Ele sorriu de novo. Mas o sorriso dele parecia um lamento, como se ele tivesse arrependido de nunca ter me conhecido antes, ou de nunca ter conhecido nenhum dos seus filhos. Por um momento, eu comecei a sentir simpatia por aquele homem... ou boto... seja lá o que ele era.

- Roberto Carlos? – arrisquei perguntar. – Não tinha um nome menos brega, não?

Ele deu de ombros.

- Ele usava branco como eu, faz sucesso até hoje. Eu vi o nome na capa de um disco e gostei. Usei por algum tempo.

- E por que minha mãe diz que você se parece com o Tom Cruise?

- É como ela me vê. Faz parte da minha sedução. As mulheres me enxergam como o homem ideal delas. Facilita muito as coisas.

- Se fosse assim, você devia se parecer com o Tiago Lacerda para mim, ou o Reinaldo Gianekini – argumentei.

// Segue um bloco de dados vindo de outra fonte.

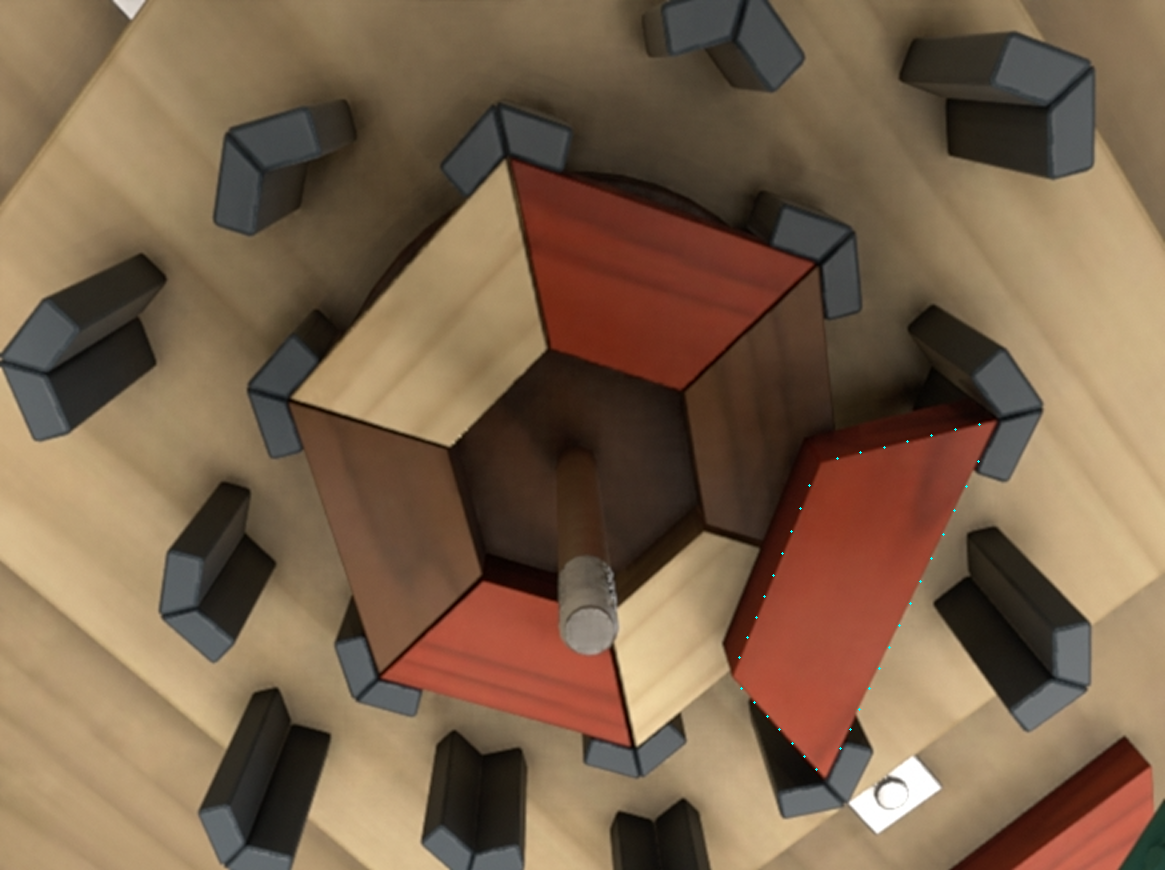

- Você é minha filha – ele respondeu. – Podem me acusar de muitas canalhices, mas eu jamais seduziria a minha própria filha!

- Ah... – respondi. – Isso é muito acolhedor...

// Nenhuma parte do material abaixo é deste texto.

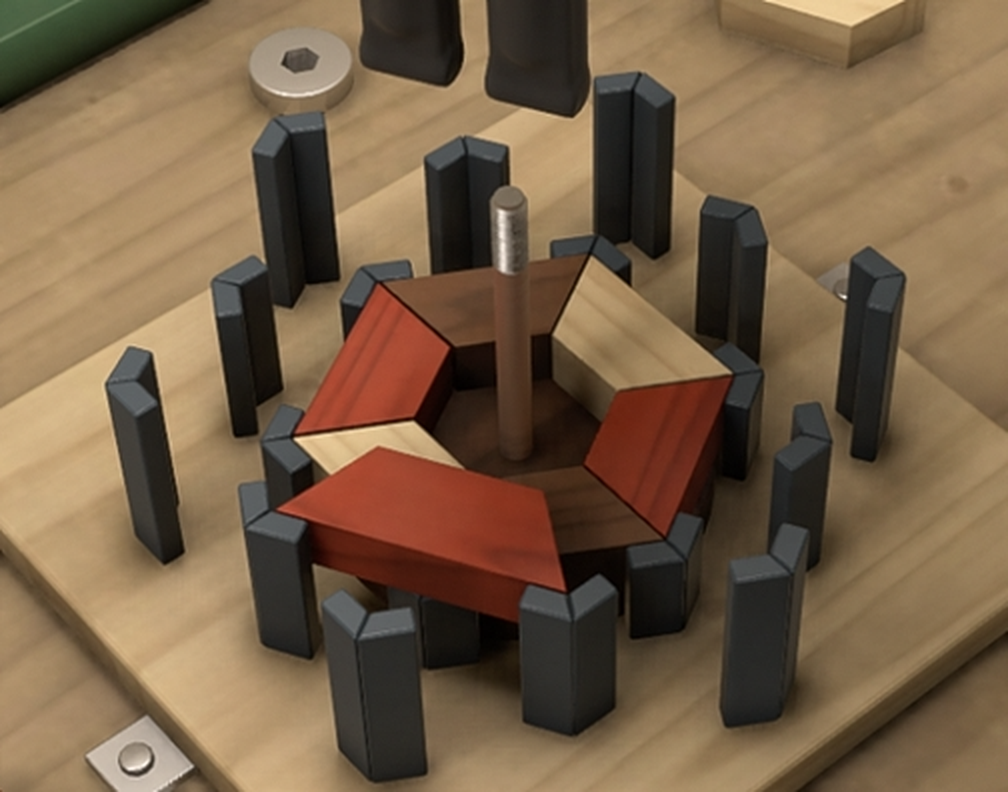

Papo estranho, noite silenciosa... Eu finalmente entendi o conceito da palavra “desconcertante”. Estava sentada de frente para ele, mas os meus olhos desviados para a piscina.

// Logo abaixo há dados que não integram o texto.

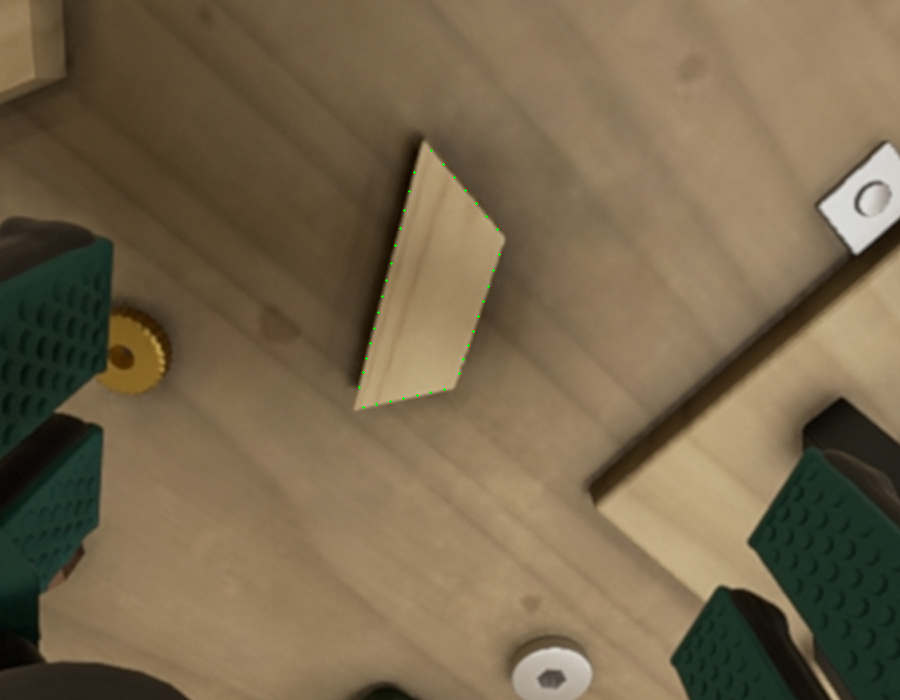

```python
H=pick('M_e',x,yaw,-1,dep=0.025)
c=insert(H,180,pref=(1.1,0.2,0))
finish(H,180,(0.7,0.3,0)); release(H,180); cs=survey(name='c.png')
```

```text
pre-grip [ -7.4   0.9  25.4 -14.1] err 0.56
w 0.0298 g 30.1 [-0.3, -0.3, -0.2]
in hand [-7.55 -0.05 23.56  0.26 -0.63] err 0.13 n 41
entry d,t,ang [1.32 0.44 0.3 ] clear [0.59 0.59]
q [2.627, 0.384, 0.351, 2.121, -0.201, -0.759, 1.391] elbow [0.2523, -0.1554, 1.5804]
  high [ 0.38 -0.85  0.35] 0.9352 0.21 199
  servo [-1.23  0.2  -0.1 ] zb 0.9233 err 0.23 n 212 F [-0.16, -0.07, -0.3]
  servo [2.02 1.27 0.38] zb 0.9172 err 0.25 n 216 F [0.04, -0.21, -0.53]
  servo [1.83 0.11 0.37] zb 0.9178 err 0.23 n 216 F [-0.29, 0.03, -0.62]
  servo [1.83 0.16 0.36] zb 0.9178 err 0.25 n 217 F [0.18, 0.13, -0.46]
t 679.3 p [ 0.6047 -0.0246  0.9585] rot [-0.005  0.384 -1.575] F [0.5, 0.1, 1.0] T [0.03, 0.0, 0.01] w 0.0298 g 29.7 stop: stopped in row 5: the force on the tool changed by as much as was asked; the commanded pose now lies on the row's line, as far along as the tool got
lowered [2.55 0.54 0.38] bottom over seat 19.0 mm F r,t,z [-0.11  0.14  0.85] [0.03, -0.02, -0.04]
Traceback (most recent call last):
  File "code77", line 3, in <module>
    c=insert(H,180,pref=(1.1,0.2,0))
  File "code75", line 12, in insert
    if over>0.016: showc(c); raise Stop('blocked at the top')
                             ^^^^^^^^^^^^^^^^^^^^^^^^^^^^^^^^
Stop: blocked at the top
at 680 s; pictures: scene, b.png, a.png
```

- Acho melhor eu ir embora. – Ele finalmente se levantou, apontando com a cabeça em direção à saída. - Não vou conseguir conversar com o Lobisomem hoje. De agora em diante, vou ter que procurá-lo na cidade.

- Por causa da minha mãe? – arrisquei.

Ele assentiu com a cabeça.

- Acho que ela não quer me ver – ele respondeu. – Deve ter bons motivos para isso.

Eu concluí que, se essa história de lendas era realmente verdade, eles não deviam ser muito espertos no quesito “humanos”.

- Posso te dar um conselho? – perguntei.

Ele arregalou os olhos, divertido, e acenou para que eu continuasse.

- Você devia usar camisinha. Só porque você é imortal e não precisa se preocupar em pegar nenhuma doença, não é motivo para não se cuidar. Ao menos evitaria mais filhos perdidos por aí.

Os olhos que já estavam arregalados, aumentaram ainda mais, e ele me encarou boquiaberto. Não entendo os adultos. Eles nos enchem de aulas de educação sexual, nos alertam sobre drogas, AIDS, gravidez indesejada... E quando a gente fala alguma coisa coerente, ficam com essas caras de espantados. Como se uma menina de quatorze anos não devesse saber dessas coisas...

Mas se o meu pai dizia ser O Boto, talvez, para ele, aquele tenha sido um conselho importante, porque depois de um tempo, ele sorriu, meio enrubescido.

- Isso parece mais um conselho que eu deveria ter dado a você, não é? Viu como eu não tenho jeito com Humanos?

- Tudo bem – respondi. – Eu entendo. Eu acho.

Ele se virou e começou a sair, deu apenas alguns passos e estancou, voltando de novo para mim.

- Acho que fiquei devendo um conselho para você. De pai para filha.

- De Lenda para Humana? – tentei brincar, rindo levemente.

- Isso – ele respondeu, devolvendo o sorriso.

Eu fiquei esperando. Ele olhou para os lados, espreitando na escuridão como se para ter certeza que ninguém nos ouvia.

- Cuidado com os vampiros. – Foi o conselho dele. – Eles são tão sedutores quanto eu, mas quando se interessam por um humano, é apenas para sugar sangue, entendeu?

Eu fiz que sim, olhando para ele meio que sem entender nada.

- Não deixe se enganar. Eles não têm sentimentos, não se apaixonam, não lamentam não poder ver a luz do sol. É tudo conversa para que você deixe que eles chupem o seu sangue. Você se assustaria com a quantidade de meninas da sua idade que são enganadas por eles!

Dizendo isso, ele deu as costas para mim e algo me dizia que eu jamais o veria novamente.
Eu encontro com o meu pai e ele me promete que não vai me seduzir e me alerta contra os vampiros. 

Uau! Definitivamente, eu estava sonhando.